Global Horizons follows last December’s “Cyber Vision 2025” study (pdf), which articulates how the Air Force can leverage cyberspace as part of its missions while minimizing its exposure to digital security threats. That report concluded the Air Force’s increasingly cyber-dependent operations are at risk from malicious insiders, insecure supply chains and increasingly sophisticated online adversaries. "Cyber Vision 2025" also includes several proposals for overcoming these risks through tightened security and networks that are resilient when attacked. Maybury’s initial research project—the January 2012 “Energy Horizons” study (pdf)—outlined approaches to improving the Air Force’s energy efficiency and reducing demand over the next decade and a half.
While attending a conference for corporate security executives in New York City last month to promote “Cyber Vision 2025,” Maybury spoke with Scientific American about some of the wide-ranging science and technology areas in which the Air Force is conducting research.
[An edited transcript of the interview follows.]
Why is so much of the Air Force’s research devoted to cybersecurity?
The amount of malware is growing exponentially.
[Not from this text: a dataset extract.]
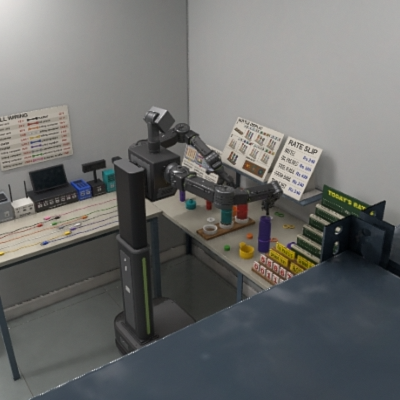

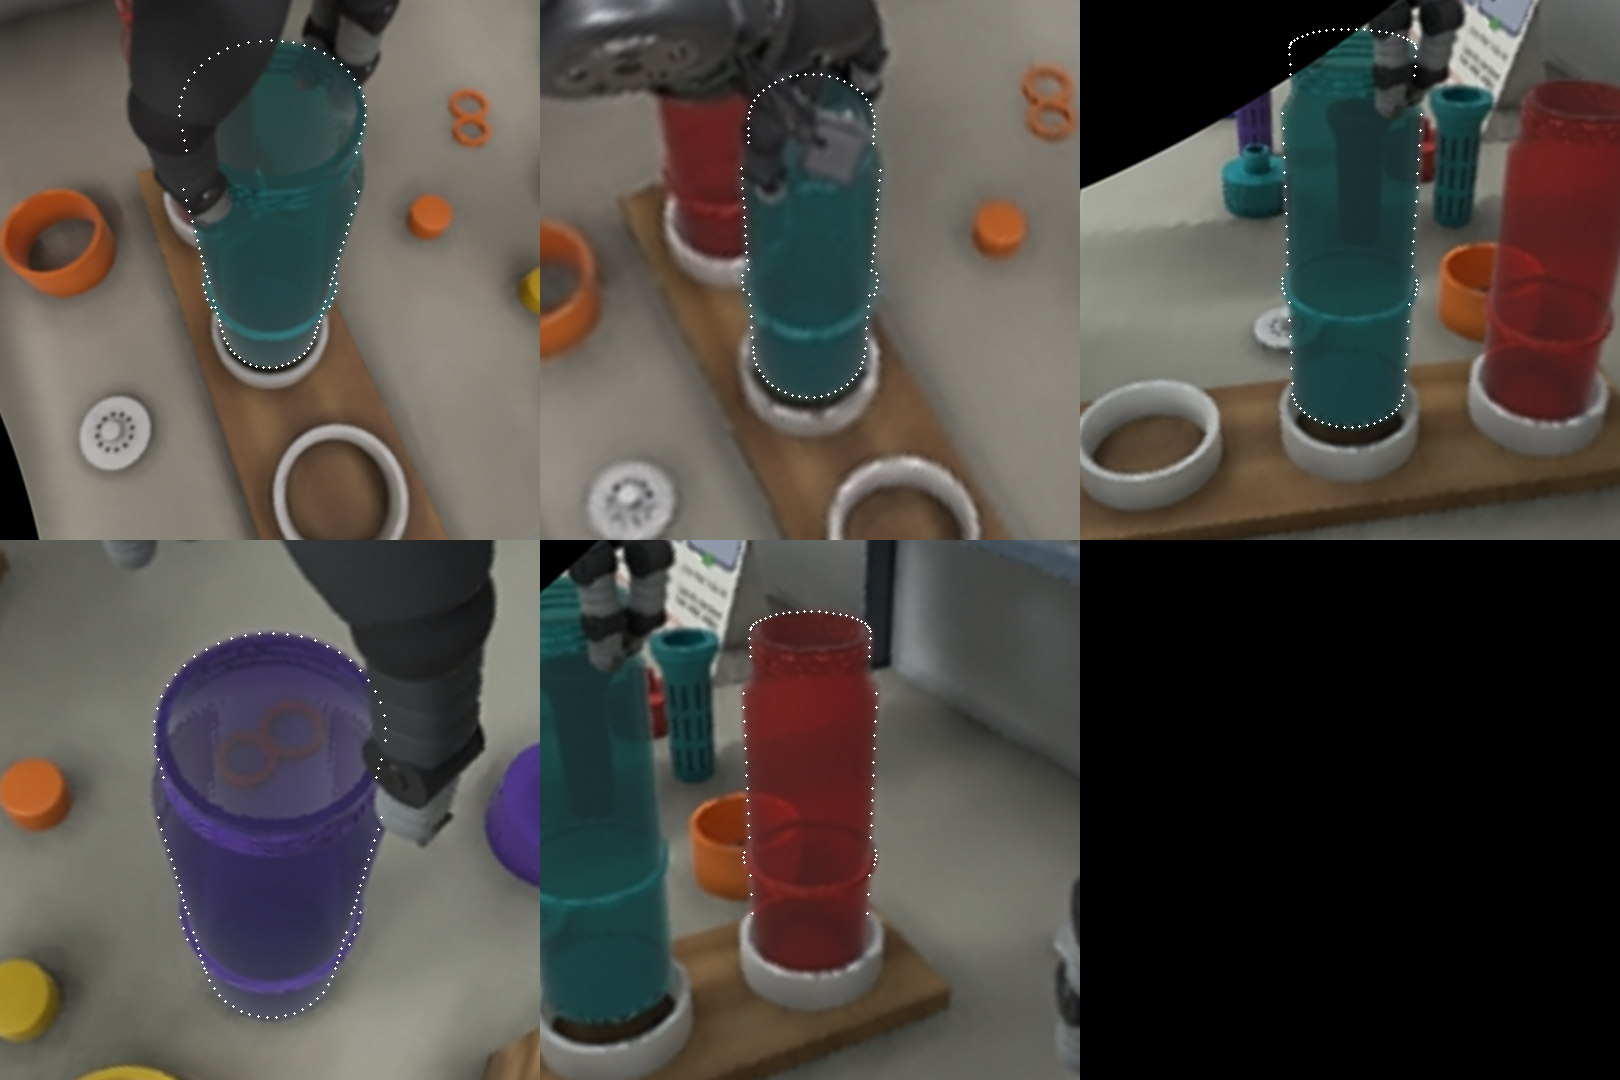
There are approximately three million pieces of malware in existence today and we project that number will grow to something like 200 million unique pieces by 2025. That’s going to make cyberspace a much more challenging environment to defend, probably even more difficult moving forward than space or air, which themselves are very contested [military] environments
That’s significant when you consider how much technology has come to rely on software and cyberspace. Just to give you a very concrete example of how complex our mission systems are and how dependent they’ve become on cyber: Our [McDonnell Douglas] F-4 Phantom aircraft that we flew in Vietnam were about 5 percent dependent on software. Our [Lockheed Martin] F-35s—our most advanced aircraft—are about 90 percent dependent on software. Those F-35s have on board between nine [million] and 10 million lines of code. And they can’t take off without their Automated Logistics Information System (ALIS) (pdf), which has another 15 million lines of code. So you’ve got 25 million lines of code to fly a modern aircraft.
What is the Air Force’s strategy for dealing with cybersecurity threats over the next decade?
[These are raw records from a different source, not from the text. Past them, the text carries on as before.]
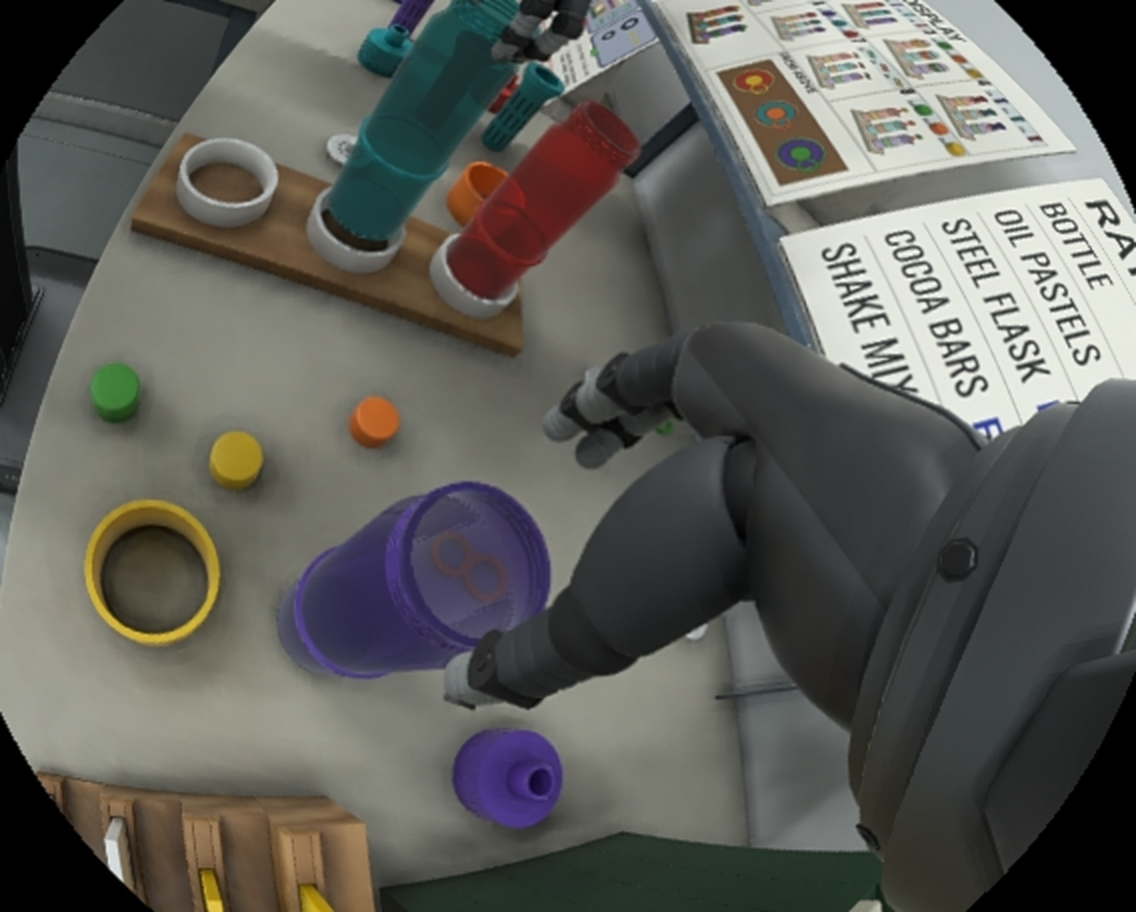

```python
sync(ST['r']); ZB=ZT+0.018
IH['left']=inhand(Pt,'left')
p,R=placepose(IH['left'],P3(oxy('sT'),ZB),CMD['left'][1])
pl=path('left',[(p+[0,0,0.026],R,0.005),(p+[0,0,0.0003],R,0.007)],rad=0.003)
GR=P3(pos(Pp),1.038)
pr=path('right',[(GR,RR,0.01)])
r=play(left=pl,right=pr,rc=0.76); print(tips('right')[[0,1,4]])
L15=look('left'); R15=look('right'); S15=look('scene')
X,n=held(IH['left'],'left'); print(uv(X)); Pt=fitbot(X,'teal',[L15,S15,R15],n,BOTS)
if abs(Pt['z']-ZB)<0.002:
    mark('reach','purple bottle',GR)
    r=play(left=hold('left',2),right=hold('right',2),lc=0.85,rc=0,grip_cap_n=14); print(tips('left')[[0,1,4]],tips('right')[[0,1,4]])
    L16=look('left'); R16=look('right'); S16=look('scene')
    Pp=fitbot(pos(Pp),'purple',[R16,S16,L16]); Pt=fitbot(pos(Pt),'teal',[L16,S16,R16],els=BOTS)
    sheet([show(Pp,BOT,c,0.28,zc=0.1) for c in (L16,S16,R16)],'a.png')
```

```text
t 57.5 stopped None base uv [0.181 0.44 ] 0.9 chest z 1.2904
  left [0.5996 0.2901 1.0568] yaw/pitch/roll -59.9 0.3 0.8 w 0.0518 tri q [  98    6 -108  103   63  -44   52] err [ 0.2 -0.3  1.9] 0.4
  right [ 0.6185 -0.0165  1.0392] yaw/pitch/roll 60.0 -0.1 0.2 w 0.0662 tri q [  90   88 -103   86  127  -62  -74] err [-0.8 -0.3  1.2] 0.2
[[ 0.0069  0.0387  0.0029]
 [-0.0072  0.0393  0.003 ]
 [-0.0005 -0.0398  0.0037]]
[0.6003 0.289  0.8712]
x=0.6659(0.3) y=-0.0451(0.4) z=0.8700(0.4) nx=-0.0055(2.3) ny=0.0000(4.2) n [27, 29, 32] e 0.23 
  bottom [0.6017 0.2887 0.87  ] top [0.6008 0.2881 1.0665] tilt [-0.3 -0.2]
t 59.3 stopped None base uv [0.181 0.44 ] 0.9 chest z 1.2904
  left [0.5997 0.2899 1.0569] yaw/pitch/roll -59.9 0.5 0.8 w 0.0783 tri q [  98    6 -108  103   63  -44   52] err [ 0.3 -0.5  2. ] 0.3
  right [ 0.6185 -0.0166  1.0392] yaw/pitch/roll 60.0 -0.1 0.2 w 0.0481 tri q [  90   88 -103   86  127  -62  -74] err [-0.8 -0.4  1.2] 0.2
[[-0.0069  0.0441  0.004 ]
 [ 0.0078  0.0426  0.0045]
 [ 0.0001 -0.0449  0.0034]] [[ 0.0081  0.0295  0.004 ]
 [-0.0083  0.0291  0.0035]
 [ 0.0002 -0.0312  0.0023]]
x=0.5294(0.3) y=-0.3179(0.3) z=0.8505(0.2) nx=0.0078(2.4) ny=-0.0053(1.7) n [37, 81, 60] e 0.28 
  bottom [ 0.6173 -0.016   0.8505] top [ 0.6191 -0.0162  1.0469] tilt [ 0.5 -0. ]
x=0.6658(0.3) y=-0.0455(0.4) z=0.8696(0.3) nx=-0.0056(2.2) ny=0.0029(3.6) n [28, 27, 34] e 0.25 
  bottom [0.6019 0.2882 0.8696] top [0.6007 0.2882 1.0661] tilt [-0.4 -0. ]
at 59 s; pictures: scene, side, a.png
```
When the Air Force was putting together our “Cyber Vision” study, we came away with several good lessons from studying the business world. One is the principle of least privilege, which means you limit the access you give to people in your organization to only the information, facilities and other resources they need to do their job.
Another characteristic that can be applied to security is resilience, or the ability to absorb or deflect an attack and then respond to that attack. Closely related to that is agility, which is the ability to move and maneuver in the classic army sense of the term. To literally say, “Okay, you attack my computers because I happen to be running a certain operating system,” well, I’m going to hit a button and switch my operations to another operating system, which requires a different attack. It’s like playing Whac-A-Mole.
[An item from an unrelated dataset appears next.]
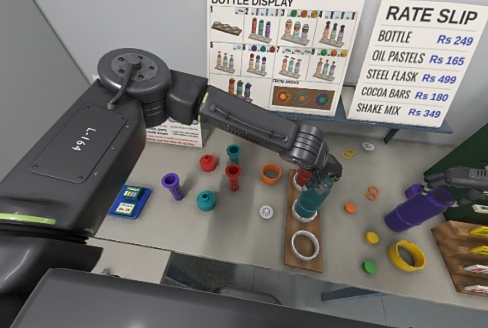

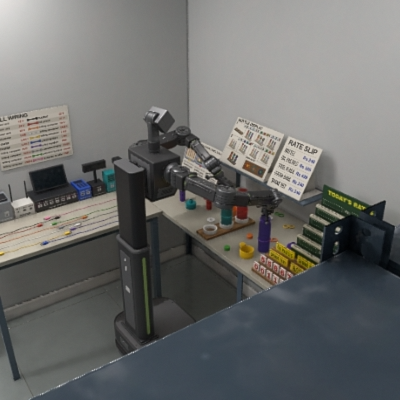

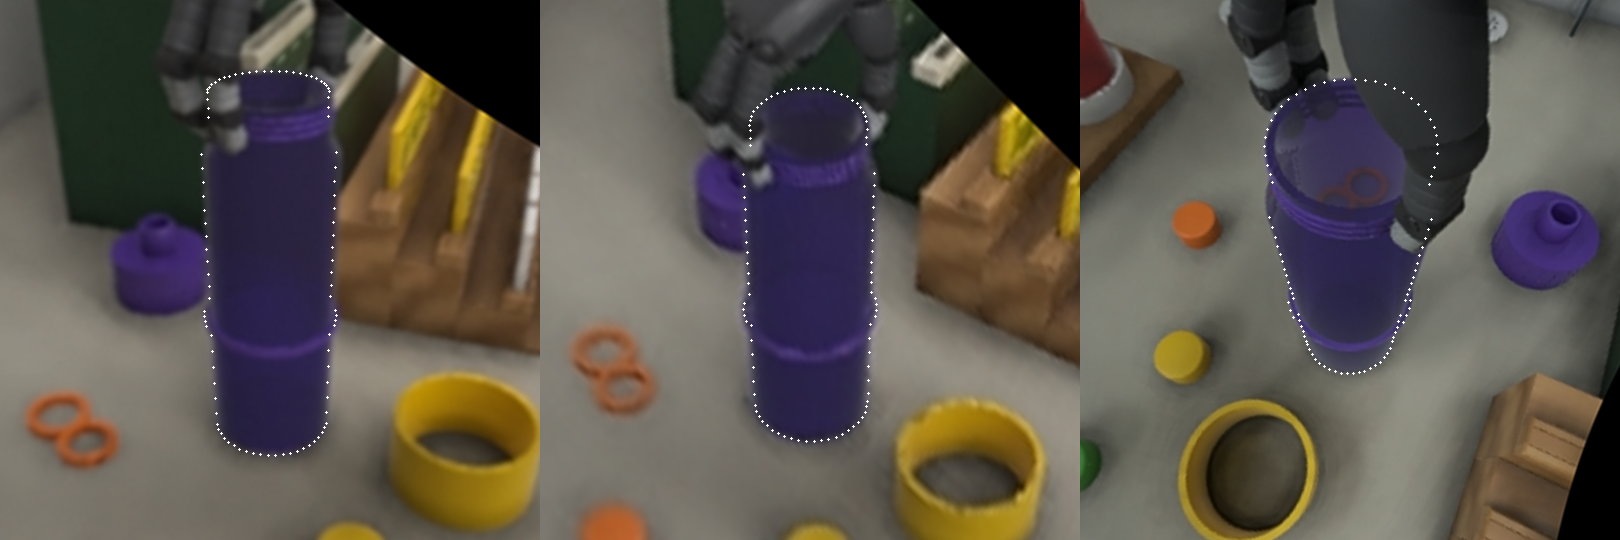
An idea related to this is to change the network topology on demand, so that if an attacker spends time mapping your network, by the time they return to launch the attack, the arrangement of the nodes in that network has been changed. It’s a capability built at my old stomping grounds as a young lieutenant—the Air Force Research Laboratory Information Directorate in Rome, N.Y. It’s not something you can go and buy in commercial software. But it doesn’t necessarily have to be complicated. It can be something as simple as a random number generator in a router that switches network traffic. Cloud computing is important as well, because it gives us the opportunity to move mission applications amongst a multiplicity of virtual machines to create a moving target for attackers.
How do quantum encryption and communication factor into the Air Force’s cybersecurity plans?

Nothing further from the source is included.